UCLA Health identifies first drug to pharmacologically replicate stroke rehabilitation effects

UCLA Health researchers have identified the first drug capable of fully reproducing the effects of physical stroke rehabilitation in model mice. The study, published in Nature Communications, found that the compound DDL-920 restores lost brain connections and gamma oscillations in parvalbumin neurons, leading to significant recovery in movement control. This discovery represents a potential shift from relying solely on modestly effective physical therapy to a molecular medicine approach that pharmacologically mimics rehabilitation outcomes.

Stroke remains the leading cause of adult disability because most patients do not fully recover, and current treatments rely heavily on physical rehabilitation which is often limited by the intensity patients can sustain. Unlike fields such as cardiology, infectious disease, or cancer, there are currently no drugs available to treat the disease process of stroke recovery itself. Dr S. Thomas Carmichael, the study's lead author and professor and chair of UCLA Neurology, noted that rehabilitation after stroke is limited in its actual effects because most patients cannot sustain the rehab intensity needed for recovery.

The UCLA team sought to determine how physical rehabilitation improved brain function after a stroke and whether they could generate a drug that could produce these same effects. Working in laboratory mouse models of stroke and with stroke patients, the researchers identified a loss of brain connections that stroke produces that are remote from the site of the stroke damage. Brain cells located at a distance from the stroke site get disconnected from other neurons, resulting in brain networks that do not fire together for things like movement and gait.

The researchers found that some of the connections that are lost after stroke occur in a cell called a parvalbumin neuron. This type of neuron helps generate a brain rhythm, termed a gamma oscillation, which links neurons together so that they form coordinated networks to produce a behaviour, such as movement. Stroke causes the brain to lose gamma oscillations, but successful physical rehabilitation in both laboratory mice and humans brought gamma oscillations back into the brain and, in the mouse model, repaired the lost connections of parvalbumin neurons.

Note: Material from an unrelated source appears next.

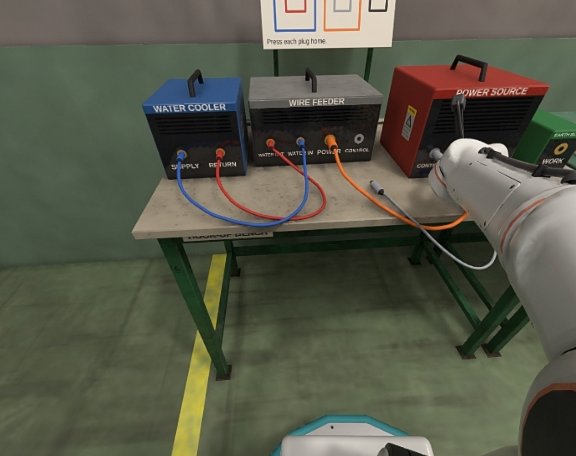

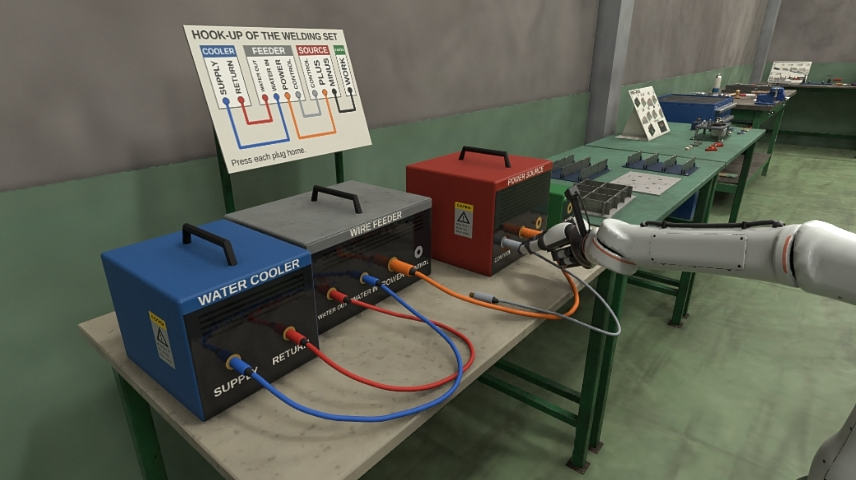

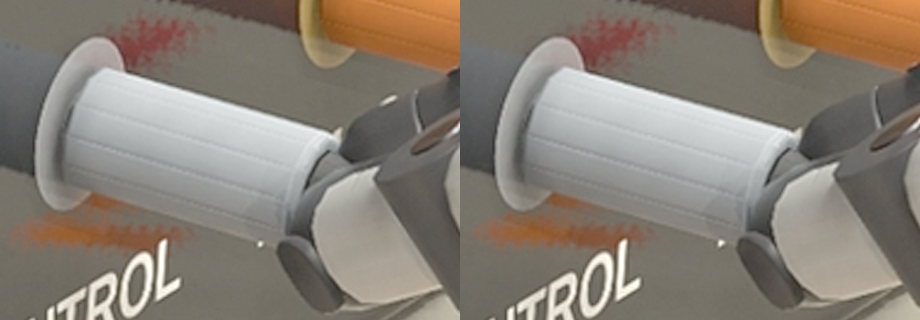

Carmichael and the team then identified two candidate drugs that might produce gamma oscillations after stroke. These drugs specifically work to excite parvalbumin neurons. The researchers found one of the drugs, DDL-920, developed in the UCLA lab of Varghese John, who coauthored the study, produced significant recovery in movement control in mice. This study has two major areas of impact: first, it identifies a brain substrate and circuity that underlies the effect of rehabilitation in the brain, and second, it identifies a unique drug target in this rehab brain circuity to promote recovery by mimicking the main effect of physical rehab.

Further studies are required to assess safety and efficacy before potential human trials can begin. The specific duration of the recovery observed in the mouse models is not detailed in the provided text, and the precise dosage and administration protocols for DDL-920 in the animal study are not specified. The extent to which the drug's mechanism translates directly to the complex human brain environment remains unproven, though the findings offer a promising new direction for treating the disease process of stroke recovery.